Benim cevaba bakın! Hocam Şems-i Tebrizi diyor ki “Herkes ölecek yaştadır.” Yani ölümün yaşı olmaz. Öyleyse ihtiyarlara yönelik ibadet, ölüm ile ilgili bir yazı yazmanın da anlamı yok, dedim. Anlamı olsa bile ben biraz da şakaya getirerek ben Gavurca (İngilizce) hocasıyım, ben haddimi bilir, dini konularda yazmam, dedim. Gerçi rahmetlik Fransızca hocası bir arkadaşım kendisinin araziye uyduğunu ve “Namaz, Niyaz, Boğaz” yolunda ilerlediğini söylemişti!

Neyse öğretmen arkadaş yukarıdaki konuda değil de hocam hayatımızın sonbaharına geldik. Sonbahar üzerine bir yazı yaz deseydi, bence daha iyi olurdu. En azından, sonbahar, güz, hazan gibi kelimelerle bir şeyler karalamaya çalışırdım. Hatta madem ki sonbahardayız, öyleyse güz mevsimi üzerine yazmaya çalışayım. Yoksa hazan mevsimi mi deseydim! Yok, yok “Bağ bozumu” da desem olur.

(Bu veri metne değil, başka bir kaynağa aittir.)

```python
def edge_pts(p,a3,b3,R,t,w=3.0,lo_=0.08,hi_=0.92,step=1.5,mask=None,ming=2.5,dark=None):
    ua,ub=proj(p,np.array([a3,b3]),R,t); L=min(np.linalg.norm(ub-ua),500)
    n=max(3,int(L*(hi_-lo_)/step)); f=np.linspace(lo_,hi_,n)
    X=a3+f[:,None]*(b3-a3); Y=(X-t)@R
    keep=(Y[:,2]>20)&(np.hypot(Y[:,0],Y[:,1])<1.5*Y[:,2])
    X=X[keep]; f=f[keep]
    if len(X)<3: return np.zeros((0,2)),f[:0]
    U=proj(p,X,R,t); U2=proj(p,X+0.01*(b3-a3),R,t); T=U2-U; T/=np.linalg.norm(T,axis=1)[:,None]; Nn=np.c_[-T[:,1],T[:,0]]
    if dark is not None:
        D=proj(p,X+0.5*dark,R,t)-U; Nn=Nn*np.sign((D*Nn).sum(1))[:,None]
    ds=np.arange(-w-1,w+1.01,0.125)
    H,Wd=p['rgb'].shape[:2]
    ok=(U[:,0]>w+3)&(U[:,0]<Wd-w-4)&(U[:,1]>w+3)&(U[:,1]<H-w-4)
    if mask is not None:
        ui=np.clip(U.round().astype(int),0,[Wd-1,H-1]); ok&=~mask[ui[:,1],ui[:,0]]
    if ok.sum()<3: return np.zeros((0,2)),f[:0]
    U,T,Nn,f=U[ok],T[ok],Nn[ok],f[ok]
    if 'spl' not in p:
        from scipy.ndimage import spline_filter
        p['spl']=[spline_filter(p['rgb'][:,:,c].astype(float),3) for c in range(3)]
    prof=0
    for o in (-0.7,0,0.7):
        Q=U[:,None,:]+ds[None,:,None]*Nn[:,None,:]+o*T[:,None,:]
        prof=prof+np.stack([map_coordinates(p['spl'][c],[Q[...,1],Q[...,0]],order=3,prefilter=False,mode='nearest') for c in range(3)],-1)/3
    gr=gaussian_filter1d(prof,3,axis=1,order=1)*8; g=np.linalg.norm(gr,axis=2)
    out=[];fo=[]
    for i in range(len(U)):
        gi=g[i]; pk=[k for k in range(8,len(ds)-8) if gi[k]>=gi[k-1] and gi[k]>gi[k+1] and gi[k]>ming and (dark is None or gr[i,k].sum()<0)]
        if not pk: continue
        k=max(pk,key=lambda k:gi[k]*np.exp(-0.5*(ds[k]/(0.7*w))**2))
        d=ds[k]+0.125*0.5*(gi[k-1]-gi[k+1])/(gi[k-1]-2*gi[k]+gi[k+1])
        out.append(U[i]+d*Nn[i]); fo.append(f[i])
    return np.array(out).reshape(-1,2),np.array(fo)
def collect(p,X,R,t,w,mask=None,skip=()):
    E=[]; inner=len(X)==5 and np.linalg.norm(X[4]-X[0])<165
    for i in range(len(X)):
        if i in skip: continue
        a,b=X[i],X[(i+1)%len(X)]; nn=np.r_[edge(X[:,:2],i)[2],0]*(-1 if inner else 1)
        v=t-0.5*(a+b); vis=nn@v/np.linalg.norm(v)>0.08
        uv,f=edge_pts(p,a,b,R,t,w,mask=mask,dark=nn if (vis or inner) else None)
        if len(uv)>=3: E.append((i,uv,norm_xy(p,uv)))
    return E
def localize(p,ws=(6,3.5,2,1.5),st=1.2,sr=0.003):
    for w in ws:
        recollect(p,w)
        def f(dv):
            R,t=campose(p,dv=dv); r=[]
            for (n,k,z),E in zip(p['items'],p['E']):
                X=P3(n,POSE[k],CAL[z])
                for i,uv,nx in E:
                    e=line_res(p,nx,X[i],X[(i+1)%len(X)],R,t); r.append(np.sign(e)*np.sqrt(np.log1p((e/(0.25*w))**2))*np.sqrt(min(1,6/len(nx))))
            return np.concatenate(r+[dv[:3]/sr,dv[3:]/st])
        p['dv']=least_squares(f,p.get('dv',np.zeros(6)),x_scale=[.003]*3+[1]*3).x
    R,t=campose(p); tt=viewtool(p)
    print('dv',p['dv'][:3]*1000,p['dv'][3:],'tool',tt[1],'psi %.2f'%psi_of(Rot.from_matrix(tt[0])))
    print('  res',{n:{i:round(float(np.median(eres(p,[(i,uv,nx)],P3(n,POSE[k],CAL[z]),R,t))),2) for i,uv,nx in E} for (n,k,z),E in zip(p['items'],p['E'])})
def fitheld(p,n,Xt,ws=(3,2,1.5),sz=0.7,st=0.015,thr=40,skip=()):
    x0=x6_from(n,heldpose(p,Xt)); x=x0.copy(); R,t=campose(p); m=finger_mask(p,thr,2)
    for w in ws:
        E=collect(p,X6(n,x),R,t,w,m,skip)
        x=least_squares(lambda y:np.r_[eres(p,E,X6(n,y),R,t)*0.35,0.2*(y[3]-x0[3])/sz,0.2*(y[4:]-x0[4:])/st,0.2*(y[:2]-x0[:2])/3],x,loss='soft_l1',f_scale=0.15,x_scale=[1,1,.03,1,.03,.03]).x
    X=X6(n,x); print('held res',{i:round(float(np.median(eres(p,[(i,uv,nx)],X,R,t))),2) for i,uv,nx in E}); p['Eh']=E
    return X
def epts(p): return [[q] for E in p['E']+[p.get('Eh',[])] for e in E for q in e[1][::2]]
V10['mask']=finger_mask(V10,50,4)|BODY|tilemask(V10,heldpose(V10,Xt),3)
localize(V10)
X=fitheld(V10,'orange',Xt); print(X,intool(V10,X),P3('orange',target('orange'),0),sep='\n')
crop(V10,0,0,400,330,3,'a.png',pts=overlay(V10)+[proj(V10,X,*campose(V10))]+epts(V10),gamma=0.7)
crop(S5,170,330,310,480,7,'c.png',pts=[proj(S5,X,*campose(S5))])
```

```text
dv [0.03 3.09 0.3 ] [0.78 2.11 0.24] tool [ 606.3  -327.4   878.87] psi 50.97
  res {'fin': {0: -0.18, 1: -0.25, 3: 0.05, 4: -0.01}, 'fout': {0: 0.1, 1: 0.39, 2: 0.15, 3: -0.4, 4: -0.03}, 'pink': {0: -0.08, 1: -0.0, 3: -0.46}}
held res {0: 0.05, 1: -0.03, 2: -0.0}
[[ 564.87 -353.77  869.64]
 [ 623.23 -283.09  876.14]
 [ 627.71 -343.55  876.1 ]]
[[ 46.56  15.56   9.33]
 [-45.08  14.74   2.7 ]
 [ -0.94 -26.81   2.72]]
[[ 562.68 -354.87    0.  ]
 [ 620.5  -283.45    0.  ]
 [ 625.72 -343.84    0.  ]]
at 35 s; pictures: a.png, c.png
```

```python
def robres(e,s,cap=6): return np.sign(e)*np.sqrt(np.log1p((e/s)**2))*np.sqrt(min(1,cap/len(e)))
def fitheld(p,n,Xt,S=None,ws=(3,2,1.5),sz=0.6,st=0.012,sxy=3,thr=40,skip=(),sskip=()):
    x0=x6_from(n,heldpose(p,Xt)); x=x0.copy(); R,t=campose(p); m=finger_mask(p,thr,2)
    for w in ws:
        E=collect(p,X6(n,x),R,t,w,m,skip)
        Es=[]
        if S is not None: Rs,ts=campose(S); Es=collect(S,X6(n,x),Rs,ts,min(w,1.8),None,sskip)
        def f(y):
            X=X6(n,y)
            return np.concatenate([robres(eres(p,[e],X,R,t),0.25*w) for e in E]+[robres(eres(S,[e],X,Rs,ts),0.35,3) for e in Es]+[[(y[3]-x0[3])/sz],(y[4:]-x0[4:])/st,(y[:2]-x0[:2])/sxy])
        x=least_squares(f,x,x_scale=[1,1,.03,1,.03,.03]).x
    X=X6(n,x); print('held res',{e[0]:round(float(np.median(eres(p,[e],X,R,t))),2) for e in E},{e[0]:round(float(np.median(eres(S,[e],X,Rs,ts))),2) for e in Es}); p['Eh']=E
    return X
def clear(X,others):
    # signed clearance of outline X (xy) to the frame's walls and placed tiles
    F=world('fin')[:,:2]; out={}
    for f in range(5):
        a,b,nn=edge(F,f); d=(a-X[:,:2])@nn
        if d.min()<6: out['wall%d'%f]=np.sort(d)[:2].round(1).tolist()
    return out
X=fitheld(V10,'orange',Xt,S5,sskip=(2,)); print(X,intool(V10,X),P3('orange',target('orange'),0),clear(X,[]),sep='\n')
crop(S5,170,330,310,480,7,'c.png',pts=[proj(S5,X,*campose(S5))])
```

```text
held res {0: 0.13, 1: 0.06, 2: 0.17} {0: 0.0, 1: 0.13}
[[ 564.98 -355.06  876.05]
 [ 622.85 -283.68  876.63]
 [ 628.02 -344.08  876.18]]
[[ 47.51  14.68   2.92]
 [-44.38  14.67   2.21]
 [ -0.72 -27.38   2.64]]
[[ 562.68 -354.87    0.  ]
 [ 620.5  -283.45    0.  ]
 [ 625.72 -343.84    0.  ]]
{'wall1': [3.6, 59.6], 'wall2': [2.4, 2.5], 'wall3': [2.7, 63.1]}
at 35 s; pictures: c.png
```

Ne ilginç, değil mi? Türk Dil Kurumu (tdk) sözlüğüne göre güz, sonbahar, bağ bozumu, Farsçadan dilimize geçen hazan kelimeleri aynı anlamda kullanılıyor. Süpriz! Aynı kelimeler mecaz olarak “yaşlılık dönemi” anlamına da geliyor. Yani yaşı 65’i geçenler hayatlarının sonbahar/güz/hazan/ bağ bozumunu mu yaşıyorlar?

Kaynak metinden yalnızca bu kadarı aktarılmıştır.